Hybrid zone populations exhibit adaptive potential to novel
climatic conditions
Current patterns of genetic diversity in populations of forest trees are
outcomes of various evolutionary processes structured by past events
(Hampe & Petit, 2005; Mayol et al ., 2015), which often results
in extant populations exhibiting adaptational lags to their current
climate conditions. Although this has been documented for several tree
taxa (Seliger et al ., 2021), it does not necessarily mean these
populations are devoid of adaptive potential. Theory suggests that GEI
should be prevalent in populations exhibiting adaptational lags and
those occurring in heterogenous environments (Via & Lande, 1985;
Ghalambor et al ., 2007). Sequential founder events, high levels
of landscape fragmentation and the associated loss of genetic diversity,
however, can restrict the evolution of GEI (Schmid et al ., 2019).
The populations sampled in this study naturally occur across the
fragmented landscapes of the southwestern United States, where they
experience markedly different seasonal and annual means and fluctuations
in environmental conditions, as well as gene flow from a northern
congener, P. flexilis (Menon et al ., 2018). By treating
gene expression patterns and resulting co-expression modules as
quantitative traits, we revealed strong signals of garden-specific
adaptive trait differentiation (i.e., GEI) thus supporting our first and
second hypotheses. In general, our estimates ofQ ST agree with previously published estimates
from studies of forest trees (Lind et al ., 2018), and more
specifically with the estimates obtained using expression datasets
(Roberge et al ., 2007; Leder et al ., 2015). Although the
presence of neutral population structure in the transcriptomic dataset
used to construct the co-expression modules could generate false
positives, eight of the strongly differentiated modules were also
enriched for various QST categories (Fig. 4). We
suggest these are likely true candidates for garden-specific signatures
of adaptive evolution, given the overall weak population structure in
this hybrid zone (Menon et al ., 2018).
The signals of local adaptation noted under the novel environmental
conditions of our study suggest that populations of long-lived tree
species, such as conifers, might not be limited in their ability to
adapt to rapidly changing climatic conditions. Our results contrast with
predictions of extensive future maladaptation suggested for other
long-lived tree species such as oak (Browne et al ., 2019), poplar
(Fitzpatrick et al ., 2020; Gougherty et al ., 2021) and
spruce (Frank et al ., 2017). This contrast may relate to
methodological differences among past studies and ours. Specifically, by
using a space-for-time substitution study we allow for the architecture
of adaptive evolution to reflect response to novel conditions. However,
similarities between the space-for-time substitution design used in the
present study and by Fitzpatrick et al . (2020) and Browneet al . (2019) suggest that our contrasting results might follow
from the inclusion of hybrid populations, which matters because hybrid
populations frequently show increased additive genetic variance
(Reif et al ., 2007;
Kulmuni, Wiley & Otto, 2023) (Table 2). Nevertheless, we advise caution
in the interpretation that populations of long-lived tree species may be
more adaptable to novel climates than expected because the presence of
additive genetic variation underlying climatically relevant traits is
only one of the important conditions needed for an adaptive response.

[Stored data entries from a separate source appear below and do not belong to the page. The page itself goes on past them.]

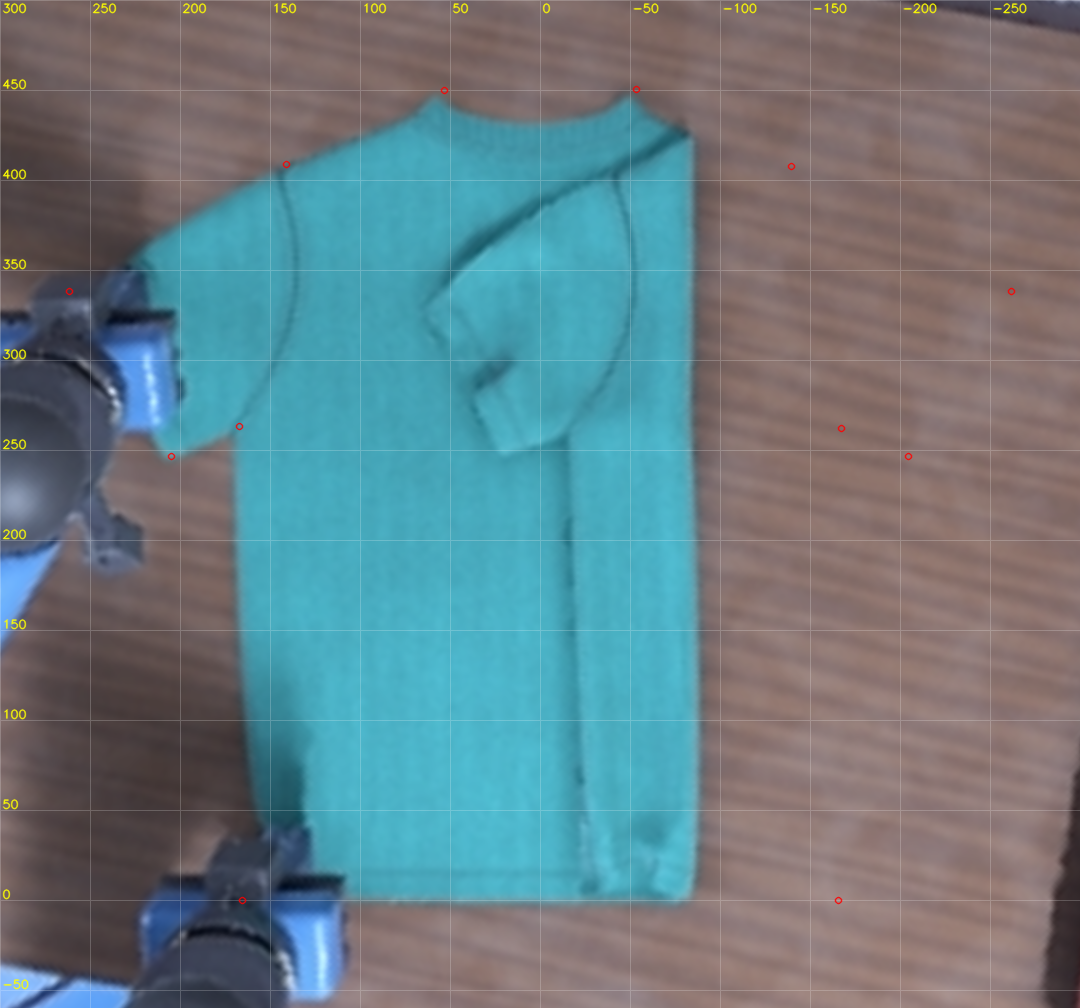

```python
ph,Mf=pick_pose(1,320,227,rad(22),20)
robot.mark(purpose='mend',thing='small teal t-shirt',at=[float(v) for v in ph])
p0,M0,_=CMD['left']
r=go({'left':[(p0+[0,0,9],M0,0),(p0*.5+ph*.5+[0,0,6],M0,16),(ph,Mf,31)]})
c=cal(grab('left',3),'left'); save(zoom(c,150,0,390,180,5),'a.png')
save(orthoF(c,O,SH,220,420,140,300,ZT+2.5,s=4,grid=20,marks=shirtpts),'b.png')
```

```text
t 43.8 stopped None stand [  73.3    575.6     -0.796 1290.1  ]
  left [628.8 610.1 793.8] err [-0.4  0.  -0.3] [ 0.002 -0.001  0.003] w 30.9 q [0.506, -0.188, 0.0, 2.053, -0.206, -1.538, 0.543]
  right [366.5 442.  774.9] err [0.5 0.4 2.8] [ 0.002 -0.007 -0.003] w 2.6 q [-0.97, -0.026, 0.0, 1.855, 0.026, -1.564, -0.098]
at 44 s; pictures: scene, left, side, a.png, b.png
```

Correlations between traits can be modulated by environmental conditions
(Wood & Brodie, 2015) and correlations antagonistic to the direction of
selection can impede adaptive responses (Walsh & Blows, 2009). While
this does not seem to be the case in our study, as is evident throughQST enrichment at the core of the networks and
strong co-expression module differentiation, we cannot conclude that
evolution is occurring in the direction of the novel selective pressure.
Such a conclusion would require a larger sample size and more thorough
quantitative evaluation of the multivariate trait space.